Diagnóstico e exames na adenomegalia
Diante de uma adenomegalia sem causa evidente, a investigação é escalonada. Começa por exames de sangue amplos e sorologias direcionadas pela suspeita clínica; segue com imagem e, quando a suspeita de malignidade persiste ou o linfonodo não regride em 3–4 semanas, indica-se biópsia excisional — padrão-ouro, pois preserva a arquitetura ganglionar (a punção aspirativa pode não diferenciar linfoma de hiperplasia reativa).
| EXAME | O QUE AVALIA |
|---|---|
| Hemograma + DHL | Citopenias, linfocitose atípica, sinais de leucemia; DHL alto sugere linfoma |
| Sorologias | HIV, EBV, toxoplasmose, sífilis, hepatites conforme suspeita |
| Ultrassom | Tamanho, forma, hilo, fluxo; diferencia cisto de linfonodo |
| TC/PET-TC | Estadiamento em adenomegalia generalizada ou neoplásica |
| Biópsia excisional | Padrão-ouro; histologia e imuno-histoquímica |
“MIAMI”
Malignidade, Infecção, Autoimune, Miscelânea, Iatrogenia — os cinco grandes grupos de causas de adenomegalia.
Conduta na adenomegalia
Na adenomegalia localizada, pequena, dolorosa e com foco infeccioso evidente, a conduta é tratar a causa e reavaliar em 3–4 semanas — a maioria regride. Na presença de sinais de alarme (nódulo duro, fixo, supraclavicular, sintomas B) ou persistência além de 4 semanas sem explicação, encaminhar para investigação com biópsia. A adenomegalia generalizada exige rastreio sistêmico de infecções, doenças autoimunes e neoplasias hematológicas. Antibiótico empírico prolongado sem diagnóstico e “esperar para ver” indefinidamente são condutas a evitar quando há sinais de alerta.

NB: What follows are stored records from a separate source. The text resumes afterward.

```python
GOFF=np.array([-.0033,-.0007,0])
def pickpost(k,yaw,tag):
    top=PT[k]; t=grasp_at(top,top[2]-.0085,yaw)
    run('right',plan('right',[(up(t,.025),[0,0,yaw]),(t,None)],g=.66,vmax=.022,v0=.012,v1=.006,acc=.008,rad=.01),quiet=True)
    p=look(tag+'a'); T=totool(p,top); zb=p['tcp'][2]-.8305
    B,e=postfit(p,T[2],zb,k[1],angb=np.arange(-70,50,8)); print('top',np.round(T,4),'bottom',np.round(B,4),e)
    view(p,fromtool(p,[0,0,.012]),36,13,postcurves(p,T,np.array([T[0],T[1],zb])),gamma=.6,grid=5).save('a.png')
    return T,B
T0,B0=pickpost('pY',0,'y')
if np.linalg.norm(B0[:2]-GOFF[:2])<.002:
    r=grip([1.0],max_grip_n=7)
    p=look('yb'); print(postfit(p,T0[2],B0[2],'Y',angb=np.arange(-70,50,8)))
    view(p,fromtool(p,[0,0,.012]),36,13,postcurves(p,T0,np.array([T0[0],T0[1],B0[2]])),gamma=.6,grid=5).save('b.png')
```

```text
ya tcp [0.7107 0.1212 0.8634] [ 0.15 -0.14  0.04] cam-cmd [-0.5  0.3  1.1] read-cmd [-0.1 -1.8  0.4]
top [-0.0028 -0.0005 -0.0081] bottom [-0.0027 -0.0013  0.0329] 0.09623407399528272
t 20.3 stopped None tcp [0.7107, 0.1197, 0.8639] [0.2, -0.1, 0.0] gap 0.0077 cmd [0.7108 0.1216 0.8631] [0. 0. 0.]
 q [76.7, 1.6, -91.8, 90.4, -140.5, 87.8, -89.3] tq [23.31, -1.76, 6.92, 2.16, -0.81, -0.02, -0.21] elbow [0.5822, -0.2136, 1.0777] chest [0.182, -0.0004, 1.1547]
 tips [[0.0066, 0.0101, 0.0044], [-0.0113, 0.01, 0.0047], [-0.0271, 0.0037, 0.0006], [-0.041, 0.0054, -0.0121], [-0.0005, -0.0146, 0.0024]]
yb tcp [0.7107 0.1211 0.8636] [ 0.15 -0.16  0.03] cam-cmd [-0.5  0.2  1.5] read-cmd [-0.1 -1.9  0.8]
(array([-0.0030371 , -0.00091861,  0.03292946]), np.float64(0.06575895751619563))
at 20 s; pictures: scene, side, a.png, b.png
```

Perguntas frequentes sobre adenomegalia
O que é adenomegalia?
Adenomegalia é o aumento anormal de um ou mais linfonodos, geralmente palpáveis quando ultrapassam cerca de 1 cm. Reflete resposta imune a infecções, doenças inflamatórias, autoimunes ou infiltração por células neoplásicas. Pode ser localizada, em uma única cadeia, ou generalizada, em duas ou mais cadeias.
Quando a adenomegalia é sinal de câncer?
Sinais de alarme para malignidade incluem linfonodo endurecido, fixo, indolor, maior que 2 cm, de crescimento progressivo, localização supraclavicular e presença de sintomas B (febre, sudorese noturna, perda de peso). Nesses casos, indica-se biópsia excisional para confirmar o diagnóstico.
Qual exame confirma a causa da adenomegalia?
A investigação começa por hemograma, DHL e sorologias, seguidos de ultrassom ou tomografia. O padrão-ouro para causas suspeitas é a biópsia excisional do linfonodo, que preserva a arquitetura e permite histologia e imuno-histoquímica, essenciais para diagnosticar linfomas.
- Manual de Semiologia Médica — material recomendado do Amo Resumos para se aprofundar
- Esplenomegalia — aumento do baço, frequentemente associado à adenomegalia.
- Edema — abordagem semiológica do inchaço localizado e generalizado.
- Icterícia — outro sinal-chave na avaliação de doenças sistêmicas.
Conclusão
A adenomegalia é um achado comum, na maioria das vezes benigno e reativo, mas que exige raciocínio semiológico cuidadoso. Definir se é localizada ou generalizada, caracterizar bem o linfonodo e reconhecer os sinais de alarme são os passos que separam a observação segura da investigação urgente por malignidade — tema recorrente em provas de residência.